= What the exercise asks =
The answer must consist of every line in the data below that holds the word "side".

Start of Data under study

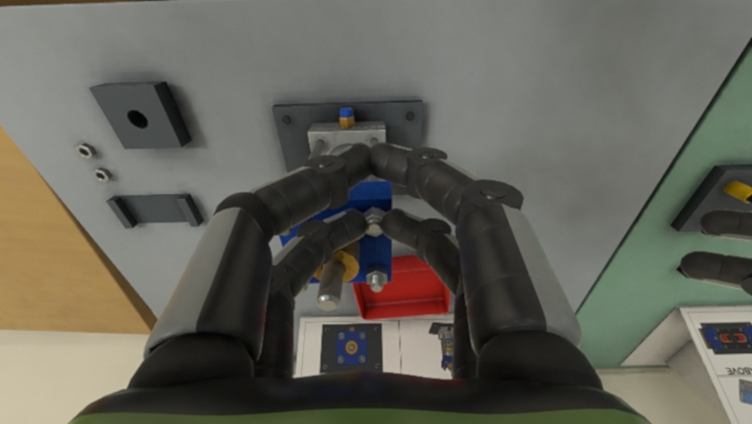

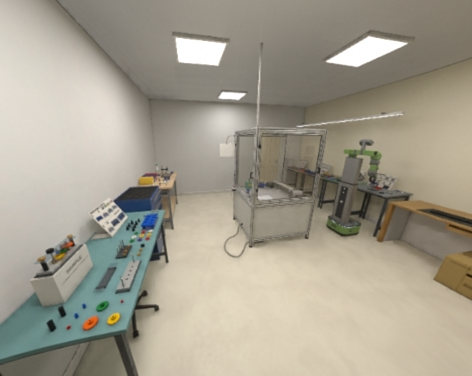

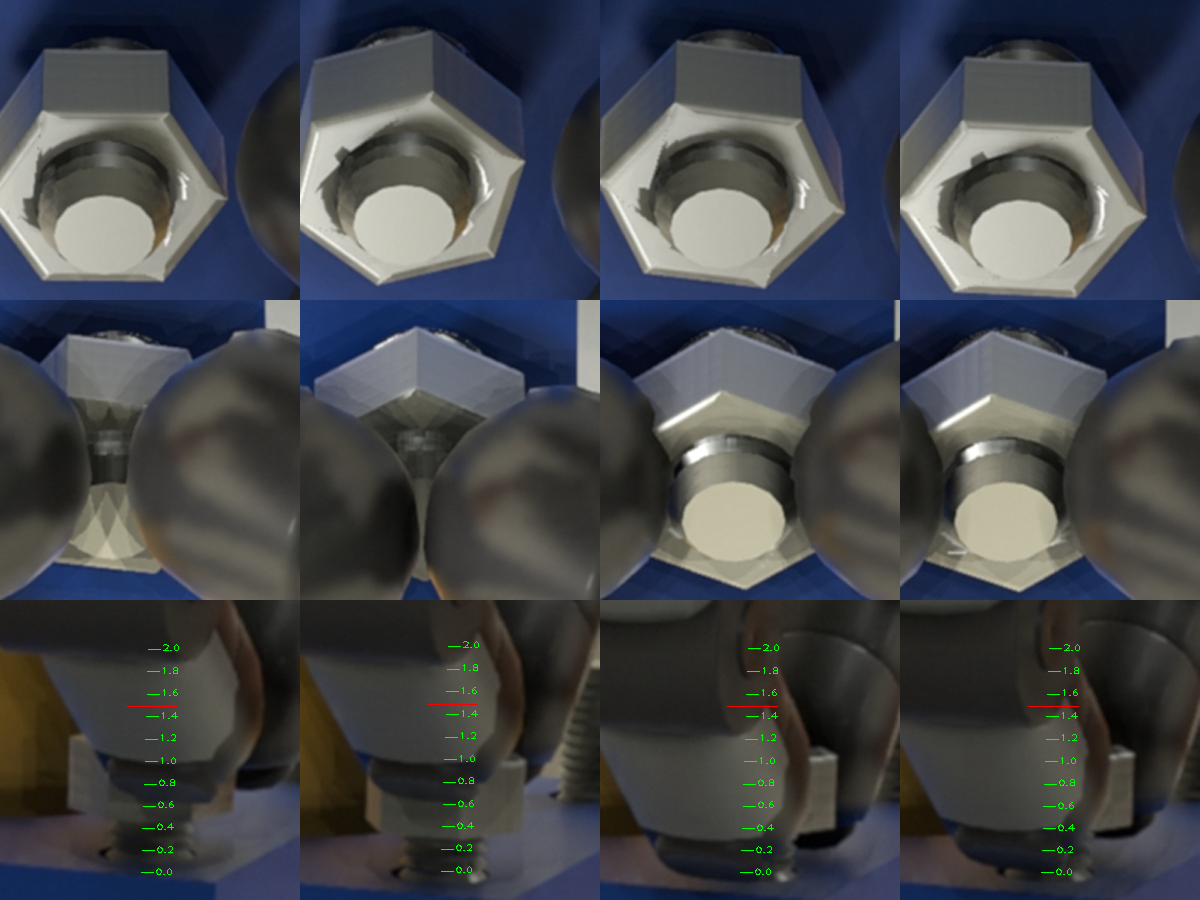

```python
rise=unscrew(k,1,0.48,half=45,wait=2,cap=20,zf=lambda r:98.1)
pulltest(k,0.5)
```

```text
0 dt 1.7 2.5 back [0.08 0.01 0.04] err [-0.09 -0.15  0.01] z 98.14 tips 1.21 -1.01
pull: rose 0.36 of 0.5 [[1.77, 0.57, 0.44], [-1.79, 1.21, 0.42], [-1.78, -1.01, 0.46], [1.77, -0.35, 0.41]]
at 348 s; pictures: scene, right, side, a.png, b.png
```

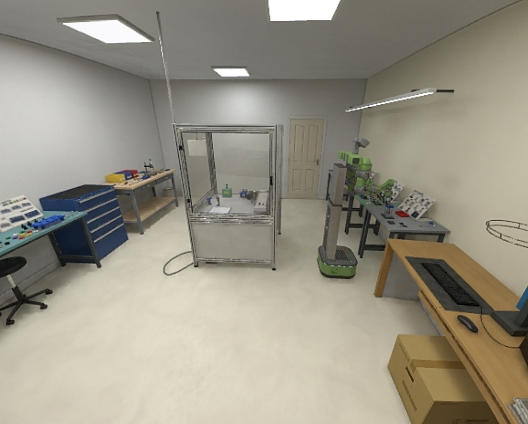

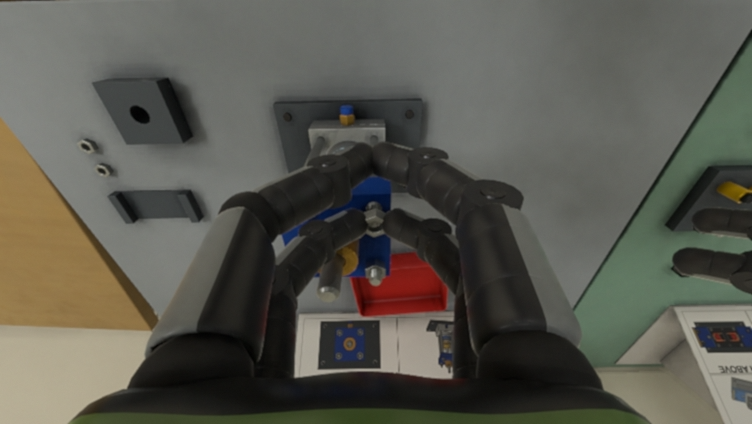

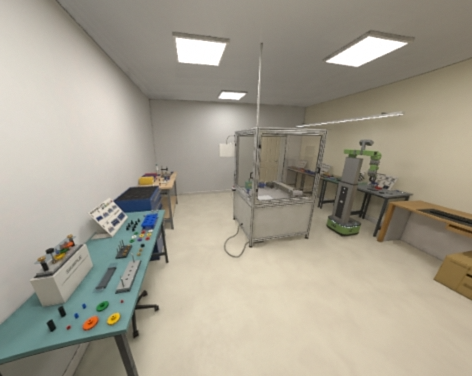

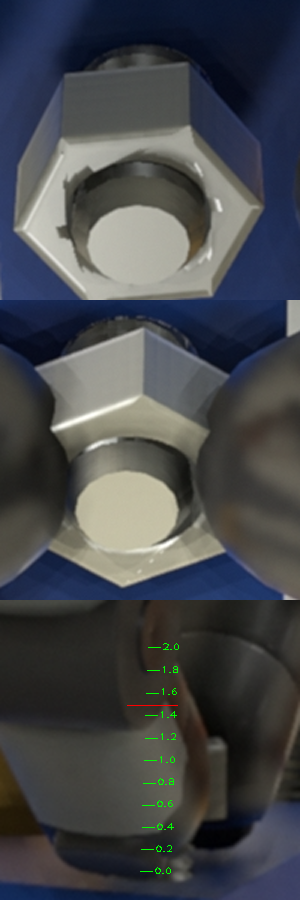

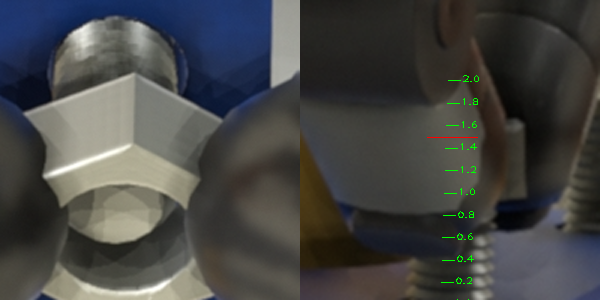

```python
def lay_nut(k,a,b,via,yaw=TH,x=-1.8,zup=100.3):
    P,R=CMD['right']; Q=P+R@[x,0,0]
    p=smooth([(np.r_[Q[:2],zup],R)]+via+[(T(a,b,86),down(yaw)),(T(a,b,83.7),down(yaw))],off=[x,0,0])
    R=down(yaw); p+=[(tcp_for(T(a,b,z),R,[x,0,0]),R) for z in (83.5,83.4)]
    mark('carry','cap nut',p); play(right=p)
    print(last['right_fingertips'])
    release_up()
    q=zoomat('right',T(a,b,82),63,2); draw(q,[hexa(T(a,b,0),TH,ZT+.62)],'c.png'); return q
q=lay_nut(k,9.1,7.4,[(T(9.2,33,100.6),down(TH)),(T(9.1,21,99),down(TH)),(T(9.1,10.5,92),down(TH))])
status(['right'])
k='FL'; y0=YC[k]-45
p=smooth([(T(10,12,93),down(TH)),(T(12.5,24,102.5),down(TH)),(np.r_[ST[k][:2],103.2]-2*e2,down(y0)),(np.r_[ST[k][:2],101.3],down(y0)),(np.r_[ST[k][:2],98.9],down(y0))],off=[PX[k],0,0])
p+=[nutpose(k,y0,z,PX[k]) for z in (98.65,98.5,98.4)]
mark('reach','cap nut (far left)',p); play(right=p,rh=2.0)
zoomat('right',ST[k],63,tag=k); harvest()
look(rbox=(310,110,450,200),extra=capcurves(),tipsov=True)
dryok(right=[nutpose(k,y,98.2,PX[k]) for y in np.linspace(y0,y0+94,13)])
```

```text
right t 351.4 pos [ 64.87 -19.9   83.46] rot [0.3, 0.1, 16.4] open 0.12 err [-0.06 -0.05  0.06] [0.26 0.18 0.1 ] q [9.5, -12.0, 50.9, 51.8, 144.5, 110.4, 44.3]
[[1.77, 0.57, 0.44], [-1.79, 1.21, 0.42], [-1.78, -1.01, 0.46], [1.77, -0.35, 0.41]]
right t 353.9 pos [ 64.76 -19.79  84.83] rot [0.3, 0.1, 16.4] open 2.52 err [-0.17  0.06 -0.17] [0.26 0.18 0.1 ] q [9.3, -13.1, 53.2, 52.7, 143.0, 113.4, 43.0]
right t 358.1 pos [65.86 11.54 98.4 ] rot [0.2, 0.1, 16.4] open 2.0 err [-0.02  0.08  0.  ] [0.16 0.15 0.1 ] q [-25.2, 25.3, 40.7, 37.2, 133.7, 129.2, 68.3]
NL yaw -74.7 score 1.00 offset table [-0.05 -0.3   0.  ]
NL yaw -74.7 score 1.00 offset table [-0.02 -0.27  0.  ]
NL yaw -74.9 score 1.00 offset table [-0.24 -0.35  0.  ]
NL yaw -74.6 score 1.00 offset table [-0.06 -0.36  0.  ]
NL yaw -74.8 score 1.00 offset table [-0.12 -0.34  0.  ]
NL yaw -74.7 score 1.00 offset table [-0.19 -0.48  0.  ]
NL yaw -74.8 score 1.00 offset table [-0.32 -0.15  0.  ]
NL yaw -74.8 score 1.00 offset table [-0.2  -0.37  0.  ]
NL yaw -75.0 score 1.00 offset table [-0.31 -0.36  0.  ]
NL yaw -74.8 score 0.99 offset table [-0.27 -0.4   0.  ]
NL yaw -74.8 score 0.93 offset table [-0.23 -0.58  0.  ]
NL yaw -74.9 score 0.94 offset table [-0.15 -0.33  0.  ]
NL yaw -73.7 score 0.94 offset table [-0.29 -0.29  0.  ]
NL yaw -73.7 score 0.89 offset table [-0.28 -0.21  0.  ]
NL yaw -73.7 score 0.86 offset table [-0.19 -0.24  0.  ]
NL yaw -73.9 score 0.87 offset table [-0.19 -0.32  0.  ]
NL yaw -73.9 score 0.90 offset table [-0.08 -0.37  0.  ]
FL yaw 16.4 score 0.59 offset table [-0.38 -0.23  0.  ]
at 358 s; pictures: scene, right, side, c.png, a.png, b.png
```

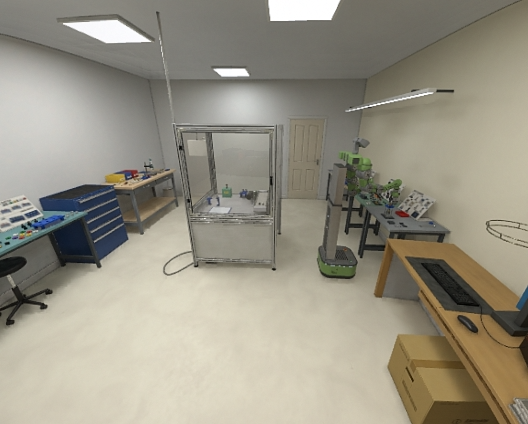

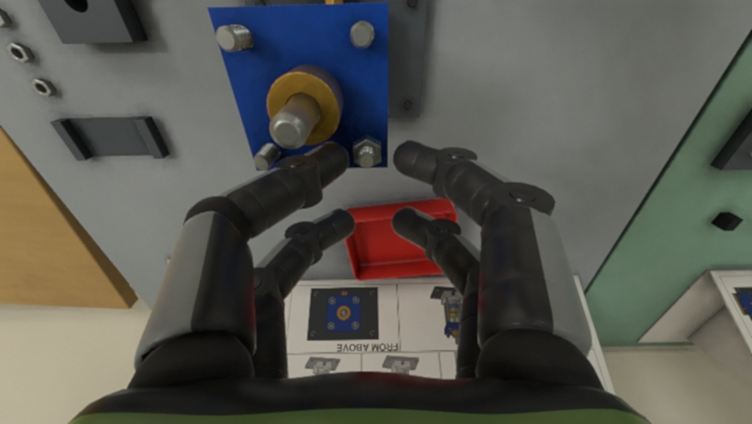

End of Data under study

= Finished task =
at 348 s; pictures: scene, right, side, a.png, b.png
at 358 s; pictures: scene, right, side, c.png, a.png, b.png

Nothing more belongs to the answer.